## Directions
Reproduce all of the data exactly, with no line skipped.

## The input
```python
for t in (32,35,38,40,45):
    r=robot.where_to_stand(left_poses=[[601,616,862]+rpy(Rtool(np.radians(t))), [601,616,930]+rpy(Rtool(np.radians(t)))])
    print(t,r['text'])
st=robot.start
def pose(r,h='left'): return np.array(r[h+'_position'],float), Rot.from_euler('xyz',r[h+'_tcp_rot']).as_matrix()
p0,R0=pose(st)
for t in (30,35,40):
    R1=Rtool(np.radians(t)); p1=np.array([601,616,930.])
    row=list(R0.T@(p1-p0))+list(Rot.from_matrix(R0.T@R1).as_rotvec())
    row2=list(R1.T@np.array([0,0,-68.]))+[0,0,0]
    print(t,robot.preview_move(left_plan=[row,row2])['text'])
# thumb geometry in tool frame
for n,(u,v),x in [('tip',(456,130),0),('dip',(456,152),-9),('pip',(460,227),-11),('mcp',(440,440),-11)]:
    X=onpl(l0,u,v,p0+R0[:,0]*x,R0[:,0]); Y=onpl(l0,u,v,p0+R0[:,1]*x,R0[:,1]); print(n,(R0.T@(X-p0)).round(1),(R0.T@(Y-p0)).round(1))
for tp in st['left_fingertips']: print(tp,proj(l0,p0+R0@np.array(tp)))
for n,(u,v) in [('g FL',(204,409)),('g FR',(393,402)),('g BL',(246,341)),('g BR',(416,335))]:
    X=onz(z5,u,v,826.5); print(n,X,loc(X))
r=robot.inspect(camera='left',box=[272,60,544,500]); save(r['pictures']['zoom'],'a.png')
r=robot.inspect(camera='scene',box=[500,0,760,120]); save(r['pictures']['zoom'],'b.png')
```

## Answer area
```python
for t in (32,35,38,40,45):
    r=robot.where_to_stand(left_poses=[[601,616,862]+rpy(Rtool(np.radians(t))), [601,616,930]+rpy(Rtool(np.radians(t)))])
    print(t,r['text'])
st=robot.start
def pose(r,h='left'): return np.array(r[h+'_position'],float), Rot.from_euler('xyz',r[h+'_tcp_rot']).as_matrix()
p0,R0=pose(st)
for t in (30,35,40):
    R1=Rtool(np.radians(t)); p1=np.array([601,616,930.])
    row=list(R0.T@(p1-p0))+list(Rot.from_matrix(R0.T@R1).as_rotvec())
    row2=list(R1.T@np.array([0,0,-68.]))+[0,0,0]
    print(t,robot.preview_move(left_plan=[row,row2])['text'])
# thumb geometry in tool frame
for n,(u,v),x in [('tip',(456,130),0),('dip',(456,152),-9),('pip',(460,227),-11),('mcp',(440,440),-11)]:
    X=onpl(l0,u,v,p0+R0[:,0]*x,R0[:,0]); Y=onpl(l0,u,v,p0+R0[:,1]*x,R0[:,1]); print(n,(R0.T@(X-p0)).round(1),(R0.T@(Y-p0)).round(1))
for tp in st['left_fingertips']: print(tp,proj(l0,p0+R0@np.array(tp)))
for n,(u,v) in [('g FL',(204,409)),('g FR',(393,402)),('g BL',(246,341)),('g BR',(416,335))]:
    X=onz(z5,u,v,826.5); print(n,X,loc(X))
r=robot.inspect(camera='left',box=[272,60,544,500]); save(r['pictures']['zoom'],'a.png')
r=robot.inspect(camera='scene',box=[500,0,760,120]); save(r['pictures']['zoom'],'b.png')
```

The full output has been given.